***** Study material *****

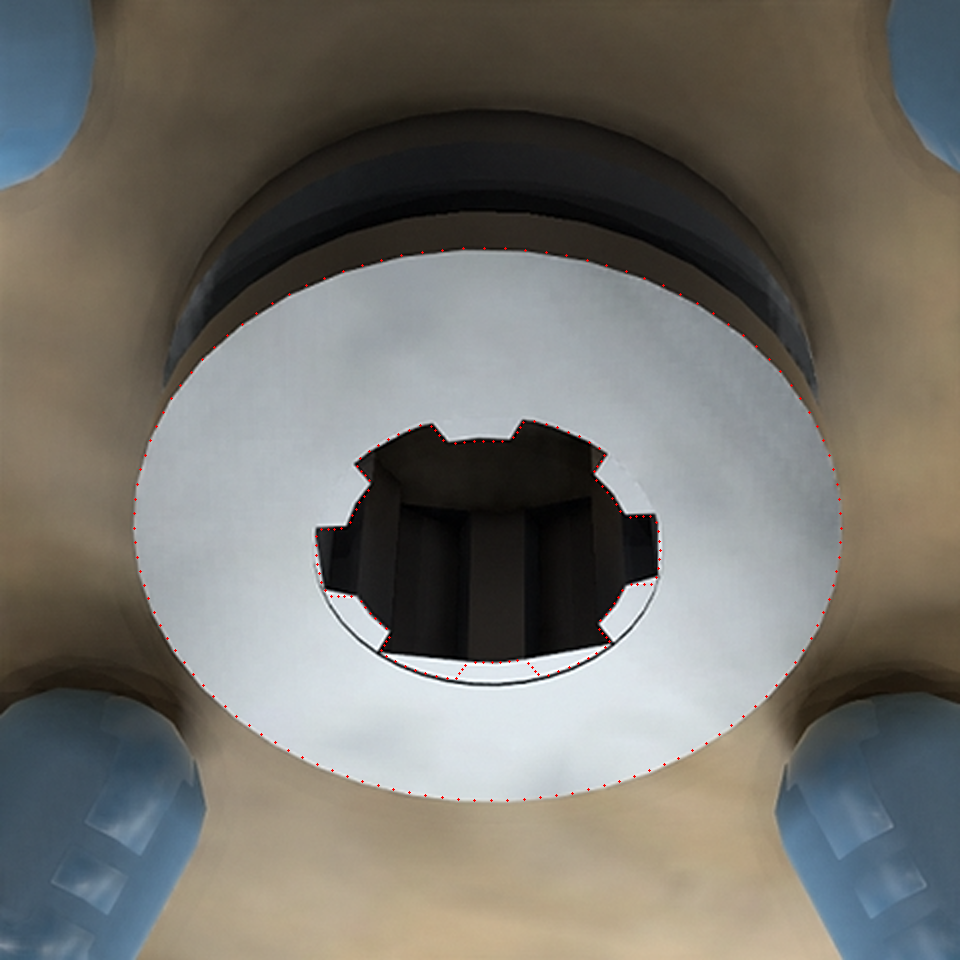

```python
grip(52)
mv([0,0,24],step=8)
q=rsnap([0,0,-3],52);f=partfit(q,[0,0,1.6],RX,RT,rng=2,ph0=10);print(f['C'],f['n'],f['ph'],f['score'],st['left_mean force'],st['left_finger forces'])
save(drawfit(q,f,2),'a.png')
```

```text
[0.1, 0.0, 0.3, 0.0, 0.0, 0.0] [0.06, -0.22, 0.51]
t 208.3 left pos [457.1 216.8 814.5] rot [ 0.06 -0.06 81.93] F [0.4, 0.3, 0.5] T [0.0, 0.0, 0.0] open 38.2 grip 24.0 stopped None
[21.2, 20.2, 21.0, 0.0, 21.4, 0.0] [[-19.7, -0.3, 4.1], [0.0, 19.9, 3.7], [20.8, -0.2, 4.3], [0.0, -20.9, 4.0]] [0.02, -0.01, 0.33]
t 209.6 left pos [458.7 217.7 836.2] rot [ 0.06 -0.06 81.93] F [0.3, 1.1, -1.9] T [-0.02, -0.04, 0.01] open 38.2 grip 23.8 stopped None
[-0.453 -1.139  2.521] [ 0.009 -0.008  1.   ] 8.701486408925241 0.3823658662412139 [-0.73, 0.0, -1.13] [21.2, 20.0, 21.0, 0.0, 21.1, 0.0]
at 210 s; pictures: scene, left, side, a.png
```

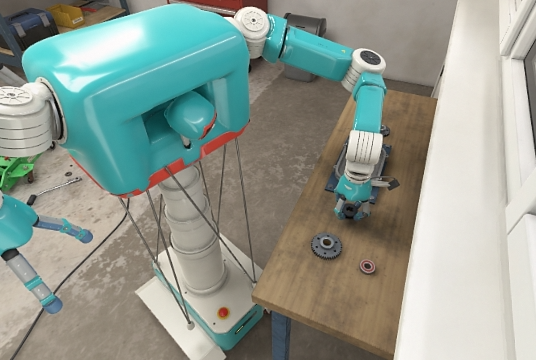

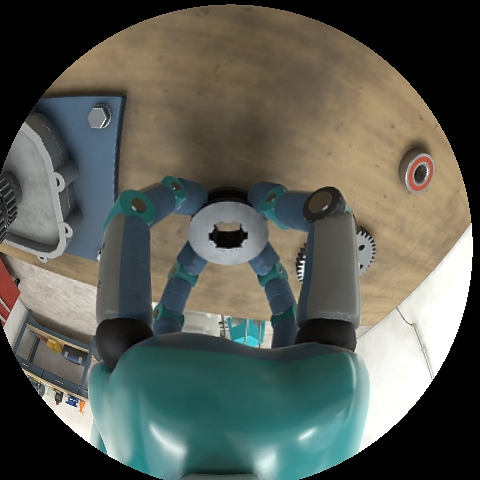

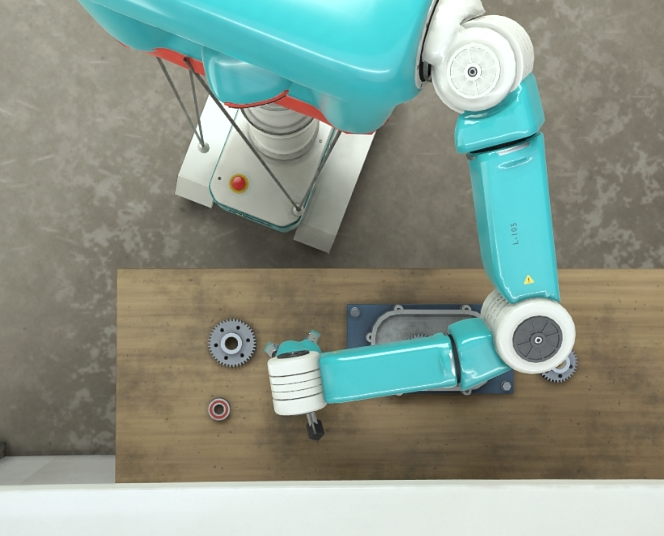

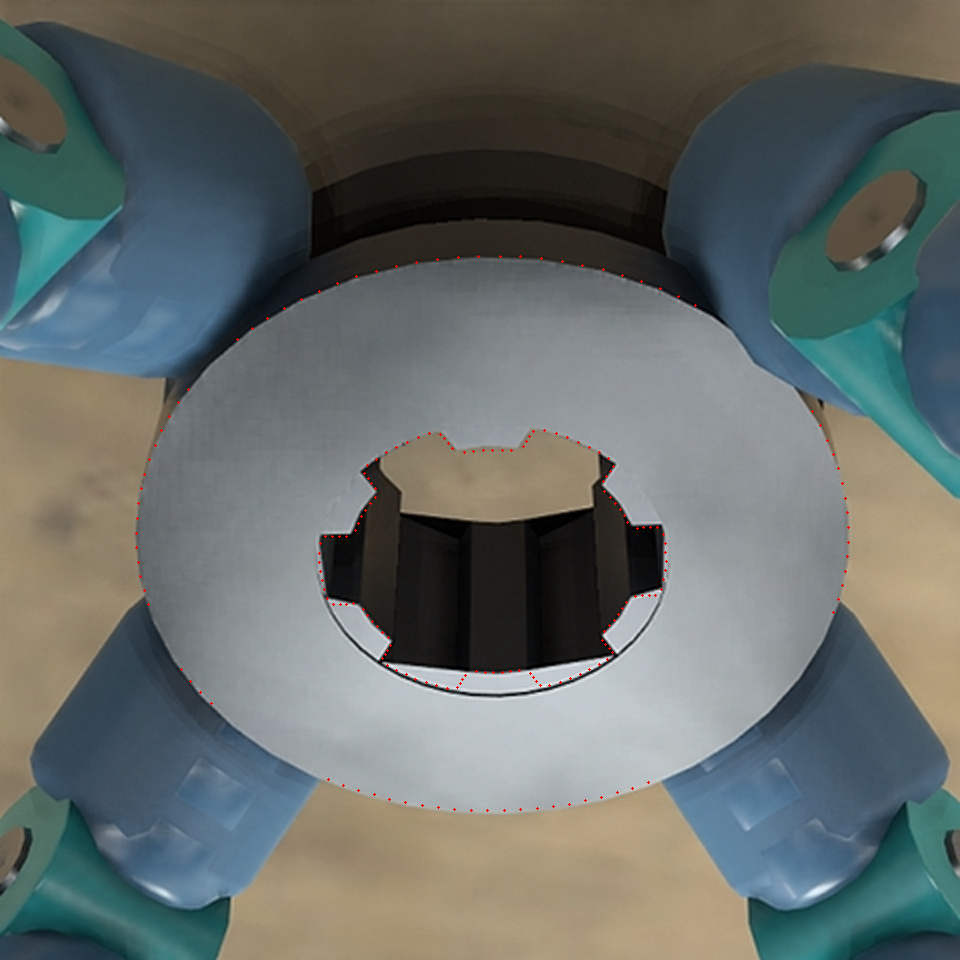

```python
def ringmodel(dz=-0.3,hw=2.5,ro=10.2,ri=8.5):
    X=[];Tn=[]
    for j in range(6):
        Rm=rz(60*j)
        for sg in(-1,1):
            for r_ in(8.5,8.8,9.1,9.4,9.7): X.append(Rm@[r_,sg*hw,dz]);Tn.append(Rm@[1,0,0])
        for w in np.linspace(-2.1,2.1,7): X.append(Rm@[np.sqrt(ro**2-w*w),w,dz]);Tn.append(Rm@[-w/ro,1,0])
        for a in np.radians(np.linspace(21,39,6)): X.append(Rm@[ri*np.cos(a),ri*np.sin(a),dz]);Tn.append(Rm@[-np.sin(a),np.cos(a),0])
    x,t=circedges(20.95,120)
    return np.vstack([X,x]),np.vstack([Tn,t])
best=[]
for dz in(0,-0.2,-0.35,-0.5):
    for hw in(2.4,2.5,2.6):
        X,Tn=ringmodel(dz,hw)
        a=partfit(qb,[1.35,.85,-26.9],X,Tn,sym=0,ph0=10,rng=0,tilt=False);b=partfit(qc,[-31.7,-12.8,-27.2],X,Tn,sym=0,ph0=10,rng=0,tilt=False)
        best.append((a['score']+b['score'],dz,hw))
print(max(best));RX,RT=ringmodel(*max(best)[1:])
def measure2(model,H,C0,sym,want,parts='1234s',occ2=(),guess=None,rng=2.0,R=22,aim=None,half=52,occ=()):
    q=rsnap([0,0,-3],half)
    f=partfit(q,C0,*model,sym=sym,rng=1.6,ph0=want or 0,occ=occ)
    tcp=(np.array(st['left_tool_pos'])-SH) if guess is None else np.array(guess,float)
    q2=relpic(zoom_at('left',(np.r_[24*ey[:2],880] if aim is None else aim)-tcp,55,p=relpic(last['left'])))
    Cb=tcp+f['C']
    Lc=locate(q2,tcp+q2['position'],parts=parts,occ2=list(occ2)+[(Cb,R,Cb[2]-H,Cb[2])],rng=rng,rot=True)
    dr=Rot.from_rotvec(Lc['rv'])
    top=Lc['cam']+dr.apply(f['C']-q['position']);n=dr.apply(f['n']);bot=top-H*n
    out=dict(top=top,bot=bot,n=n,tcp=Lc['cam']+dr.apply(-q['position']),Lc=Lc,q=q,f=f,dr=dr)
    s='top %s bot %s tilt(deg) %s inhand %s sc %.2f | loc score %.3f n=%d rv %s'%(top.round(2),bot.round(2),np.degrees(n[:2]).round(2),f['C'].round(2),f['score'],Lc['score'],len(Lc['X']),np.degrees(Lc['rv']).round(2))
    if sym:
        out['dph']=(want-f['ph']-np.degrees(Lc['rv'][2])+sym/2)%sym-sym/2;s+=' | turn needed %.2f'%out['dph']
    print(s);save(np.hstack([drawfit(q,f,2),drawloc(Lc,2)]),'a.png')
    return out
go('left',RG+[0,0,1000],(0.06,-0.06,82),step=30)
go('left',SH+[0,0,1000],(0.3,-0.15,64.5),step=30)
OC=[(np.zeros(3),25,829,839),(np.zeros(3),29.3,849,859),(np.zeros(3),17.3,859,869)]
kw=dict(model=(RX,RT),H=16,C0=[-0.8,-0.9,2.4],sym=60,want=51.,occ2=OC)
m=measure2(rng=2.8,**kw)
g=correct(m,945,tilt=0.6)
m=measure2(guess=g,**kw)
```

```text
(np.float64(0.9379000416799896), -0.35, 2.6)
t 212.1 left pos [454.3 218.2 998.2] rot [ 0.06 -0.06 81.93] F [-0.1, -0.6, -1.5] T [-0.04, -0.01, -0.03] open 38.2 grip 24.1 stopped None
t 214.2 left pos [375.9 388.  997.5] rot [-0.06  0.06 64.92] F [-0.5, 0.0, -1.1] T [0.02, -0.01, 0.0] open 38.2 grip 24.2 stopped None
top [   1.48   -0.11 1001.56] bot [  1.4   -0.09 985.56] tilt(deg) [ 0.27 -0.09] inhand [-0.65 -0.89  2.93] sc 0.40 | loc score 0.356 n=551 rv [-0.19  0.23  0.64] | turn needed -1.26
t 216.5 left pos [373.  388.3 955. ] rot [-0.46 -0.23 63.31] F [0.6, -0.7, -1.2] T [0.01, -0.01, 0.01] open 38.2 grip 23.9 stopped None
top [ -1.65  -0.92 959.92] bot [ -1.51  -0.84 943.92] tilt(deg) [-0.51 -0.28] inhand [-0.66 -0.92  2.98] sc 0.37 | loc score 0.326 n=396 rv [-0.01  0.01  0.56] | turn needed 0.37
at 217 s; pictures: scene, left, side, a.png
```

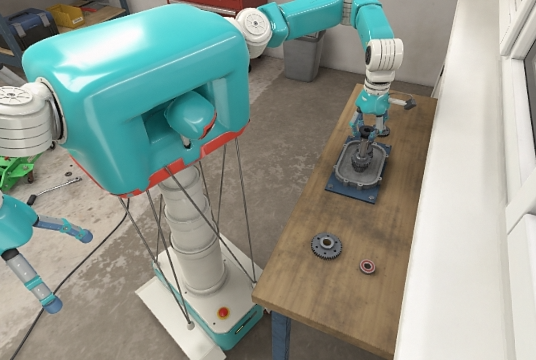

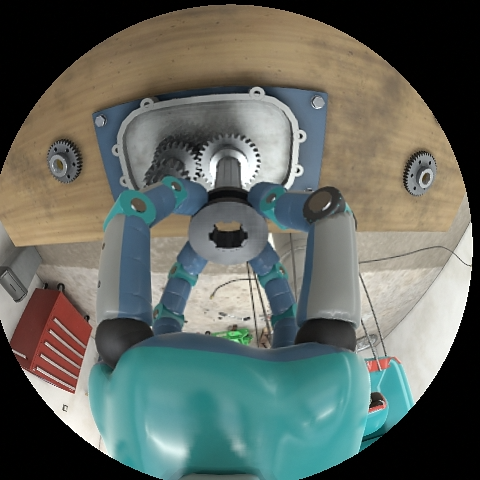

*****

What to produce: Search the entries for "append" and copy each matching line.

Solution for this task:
            for r_ in(8.5,8.8,9.1,9.4,9.7): X.append(Rm@[r_,sg*hw,dz]);Tn.append(Rm@[1,0,0])
        for w in np.linspace(-2.1,2.1,7): X.append(Rm@[np.sqrt(ro**2-w*w),w,dz]);Tn.append(Rm@[-w/ro,1,0])
        for a in np.radians(np.linspace(21,39,6)): X.append(Rm@[ri*np.cos(a),ri*np.sin(a),dz]);Tn.append(Rm@[-np.sin(a),np.cos(a),0])
        best.append((a['score']+b['score'],dz,hw))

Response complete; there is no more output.